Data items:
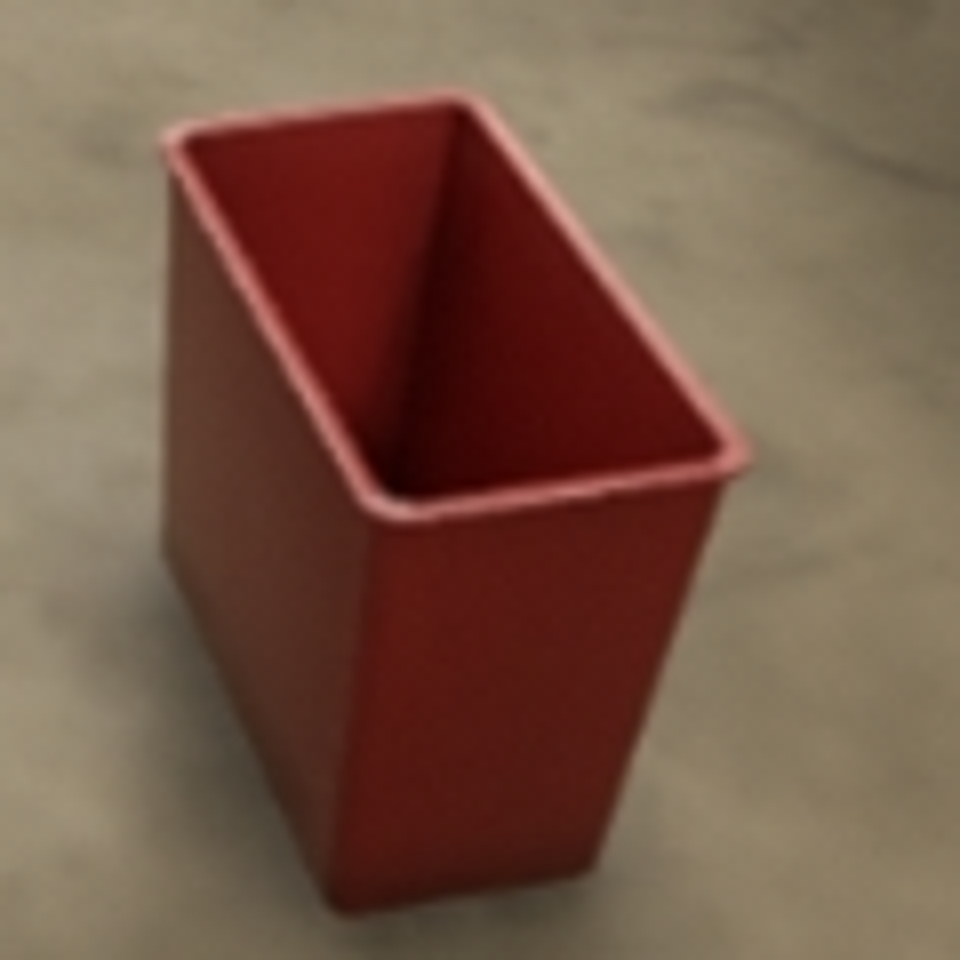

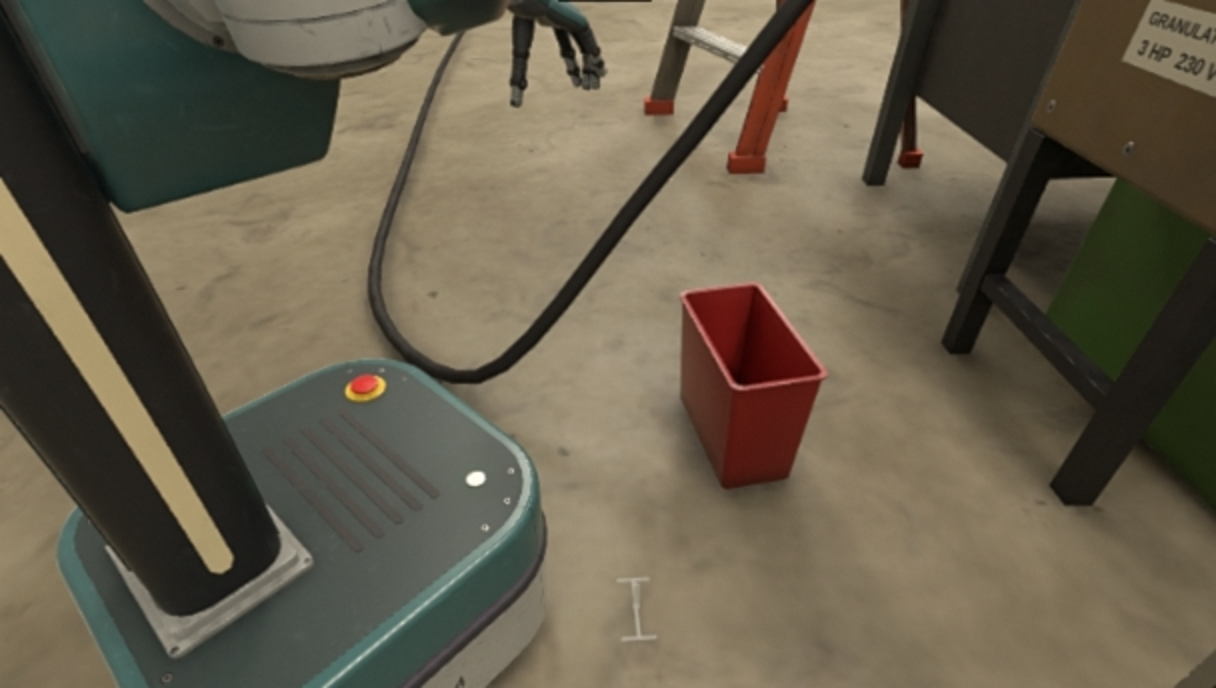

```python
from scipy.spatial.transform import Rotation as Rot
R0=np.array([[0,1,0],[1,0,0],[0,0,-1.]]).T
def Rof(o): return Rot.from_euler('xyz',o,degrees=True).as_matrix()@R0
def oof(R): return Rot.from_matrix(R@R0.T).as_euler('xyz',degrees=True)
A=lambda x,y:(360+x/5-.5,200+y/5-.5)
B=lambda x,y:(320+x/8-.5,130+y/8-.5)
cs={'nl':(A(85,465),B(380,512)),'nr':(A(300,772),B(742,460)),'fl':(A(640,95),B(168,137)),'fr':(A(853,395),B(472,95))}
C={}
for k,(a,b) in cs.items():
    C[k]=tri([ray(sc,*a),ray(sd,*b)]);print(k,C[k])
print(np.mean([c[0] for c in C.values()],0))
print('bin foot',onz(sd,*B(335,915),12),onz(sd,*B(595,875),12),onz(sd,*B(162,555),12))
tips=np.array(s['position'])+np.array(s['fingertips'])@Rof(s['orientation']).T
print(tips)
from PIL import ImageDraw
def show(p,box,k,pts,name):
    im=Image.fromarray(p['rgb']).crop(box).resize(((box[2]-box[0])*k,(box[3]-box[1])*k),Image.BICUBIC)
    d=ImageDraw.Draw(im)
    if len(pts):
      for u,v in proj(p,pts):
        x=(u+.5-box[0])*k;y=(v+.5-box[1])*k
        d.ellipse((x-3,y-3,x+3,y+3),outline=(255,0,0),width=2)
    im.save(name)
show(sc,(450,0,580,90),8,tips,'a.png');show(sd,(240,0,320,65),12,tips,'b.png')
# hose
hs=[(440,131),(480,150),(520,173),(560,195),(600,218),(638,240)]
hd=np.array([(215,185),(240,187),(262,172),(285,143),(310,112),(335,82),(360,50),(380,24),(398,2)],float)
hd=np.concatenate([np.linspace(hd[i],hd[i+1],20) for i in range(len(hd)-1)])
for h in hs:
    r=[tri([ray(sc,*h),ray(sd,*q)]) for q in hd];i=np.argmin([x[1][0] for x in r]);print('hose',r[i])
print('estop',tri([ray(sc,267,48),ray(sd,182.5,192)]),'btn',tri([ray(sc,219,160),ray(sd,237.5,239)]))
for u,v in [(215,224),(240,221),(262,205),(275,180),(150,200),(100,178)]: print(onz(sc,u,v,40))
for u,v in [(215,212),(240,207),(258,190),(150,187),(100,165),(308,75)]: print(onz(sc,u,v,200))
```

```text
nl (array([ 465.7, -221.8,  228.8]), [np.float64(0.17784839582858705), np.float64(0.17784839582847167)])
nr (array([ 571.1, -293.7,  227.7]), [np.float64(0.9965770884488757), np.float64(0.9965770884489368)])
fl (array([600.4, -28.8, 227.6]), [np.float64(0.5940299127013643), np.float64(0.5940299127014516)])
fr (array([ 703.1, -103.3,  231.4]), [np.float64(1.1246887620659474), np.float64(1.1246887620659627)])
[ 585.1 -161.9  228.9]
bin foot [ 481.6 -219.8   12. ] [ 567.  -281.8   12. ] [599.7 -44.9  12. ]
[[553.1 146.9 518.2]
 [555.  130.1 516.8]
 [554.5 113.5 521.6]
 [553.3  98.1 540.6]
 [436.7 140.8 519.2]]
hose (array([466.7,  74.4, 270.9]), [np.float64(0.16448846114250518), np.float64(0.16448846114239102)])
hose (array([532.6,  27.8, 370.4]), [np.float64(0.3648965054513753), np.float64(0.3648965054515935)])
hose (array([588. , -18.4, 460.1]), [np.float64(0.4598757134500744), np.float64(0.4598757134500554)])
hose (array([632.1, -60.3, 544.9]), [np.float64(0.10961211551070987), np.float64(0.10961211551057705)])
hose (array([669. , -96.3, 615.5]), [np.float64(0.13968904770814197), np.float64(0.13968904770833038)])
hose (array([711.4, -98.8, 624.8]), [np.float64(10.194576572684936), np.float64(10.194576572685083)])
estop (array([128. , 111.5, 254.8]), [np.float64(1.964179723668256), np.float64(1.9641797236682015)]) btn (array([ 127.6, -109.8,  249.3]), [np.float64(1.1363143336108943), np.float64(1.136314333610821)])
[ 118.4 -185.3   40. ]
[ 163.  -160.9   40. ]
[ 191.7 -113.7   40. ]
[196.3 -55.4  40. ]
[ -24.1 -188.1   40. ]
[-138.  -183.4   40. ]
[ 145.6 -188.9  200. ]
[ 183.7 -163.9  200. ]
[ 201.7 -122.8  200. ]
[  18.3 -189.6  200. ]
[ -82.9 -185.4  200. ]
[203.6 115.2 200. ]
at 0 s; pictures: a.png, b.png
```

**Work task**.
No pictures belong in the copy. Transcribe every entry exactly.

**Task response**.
```python
from scipy.spatial.transform import Rotation as Rot
R0=np.array([[0,1,0],[1,0,0],[0,0,-1.]]).T
def Rof(o): return Rot.from_euler('xyz',o,degrees=True).as_matrix()@R0
def oof(R): return Rot.from_matrix(R@R0.T).as_euler('xyz',degrees=True)
A=lambda x,y:(360+x/5-.5,200+y/5-.5)
B=lambda x,y:(320+x/8-.5,130+y/8-.5)
cs={'nl':(A(85,465),B(380,512)),'nr':(A(300,772),B(742,460)),'fl':(A(640,95),B(168,137)),'fr':(A(853,395),B(472,95))}
C={}
for k,(a,b) in cs.items():
    C[k]=tri([ray(sc,*a),ray(sd,*b)]);print(k,C[k])
print(np.mean([c[0] for c in C.values()],0))
print('bin foot',onz(sd,*B(335,915),12),onz(sd,*B(595,875),12),onz(sd,*B(162,555),12))
tips=np.array(s['position'])+np.array(s['fingertips'])@Rof(s['orientation']).T
print(tips)
from PIL import ImageDraw
def show(p,box,k,pts,name):
    im=Image.fromarray(p['rgb']).crop(box).resize(((box[2]-box[0])*k,(box[3]-box[1])*k),Image.BICUBIC)
    d=ImageDraw.Draw(im)
    if len(pts):
      for u,v in proj(p,pts):
        x=(u+.5-box[0])*k;y=(v+.5-box[1])*k
        d.ellipse((x-3,y-3,x+3,y+3),outline=(255,0,0),width=2)
    im.save(name)
show(sc,(450,0,580,90),8,tips,'a.png');show(sd,(240,0,320,65),12,tips,'b.png')
# hose
hs=[(440,131),(480,150),(520,173),(560,195),(600,218),(638,240)]
hd=np.array([(215,185),(240,187),(262,172),(285,143),(310,112),(335,82),(360,50),(380,24),(398,2)],float)
hd=np.concatenate([np.linspace(hd[i],hd[i+1],20) for i in range(len(hd)-1)])
for h in hs:
    r=[tri([ray(sc,*h),ray(sd,*q)]) for q in hd];i=np.argmin([x[1][0] for x in r]);print('hose',r[i])
print('estop',tri([ray(sc,267,48),ray(sd,182.5,192)]),'btn',tri([ray(sc,219,160),ray(sd,237.5,239)]))
for u,v in [(215,224),(240,221),(262,205),(275,180),(150,200),(100,178)]: print(onz(sc,u,v,40))
for u,v in [(215,212),(240,207),(258,190),(150,187),(100,165),(308,75)]: print(onz(sc,u,v,200))
```

```text
nl (array([ 465.7, -221.8,  228.8]), [np.float64(0.17784839582858705), np.float64(0.17784839582847167)])
nr (array([ 571.1, -293.7,  227.7]), [np.float64(0.9965770884488757), np.float64(0.9965770884489368)])
fl (array([600.4, -28.8, 227.6]), [np.float64(0.5940299127013643), np.float64(0.5940299127014516)])
fr (array([ 703.1, -103.3,  231.4]), [np.float64(1.1246887620659474), np.float64(1.1246887620659627)])
[ 585.1 -161.9  228.9]
bin foot [ 481.6 -219.8   12. ] [ 567.  -281.8   12. ] [599.7 -44.9  12. ]
[[553.1 146.9 518.2]
 [555.  130.1 516.8]
 [554.5 113.5 521.6]
 [553.3  98.1 540.6]
 [436.7 140.8 519.2]]
hose (array([466.7,  74.4, 270.9]), [np.float64(0.16448846114250518), np.float64(0.16448846114239102)])
hose (array([532.6,  27.8, 370.4]), [np.float64(0.3648965054513753), np.float64(0.3648965054515935)])
hose (array([588. , -18.4, 460.1]), [np.float64(0.4598757134500744), np.float64(0.4598757134500554)])
hose (array([632.1, -60.3, 544.9]), [np.float64(0.10961211551070987), np.float64(0.10961211551057705)])
hose (array([669. , -96.3, 615.5]), [np.float64(0.13968904770814197), np.float64(0.13968904770833038)])
hose (array([711.4, -98.8, 624.8]), [np.float64(10.194576572684936), np.float64(10.194576572685083)])
estop (array([128. , 111.5, 254.8]), [np.float64(1.964179723668256), np.float64(1.9641797236682015)]) btn (array([ 127.6, -109.8,  249.3]), [np.float64(1.1363143336108943), np.float64(1.136314333610821)])
[ 118.4 -185.3   40. ]
[ 163.  -160.9   40. ]
[ 191.7 -113.7   40. ]
[196.3 -55.4  40. ]
[ -24.1 -188.1   40. ]
[-138.  -183.4   40. ]
[ 145.6 -188.9  200. ]
[ 183.7 -163.9  200. ]
[ 201.7 -122.8  200. ]
[  18.3 -189.6  200. ]
[ -82.9 -185.4  200. ]
[203.6 115.2 200. ]
at 0 s; pictures: a.png, b.png
```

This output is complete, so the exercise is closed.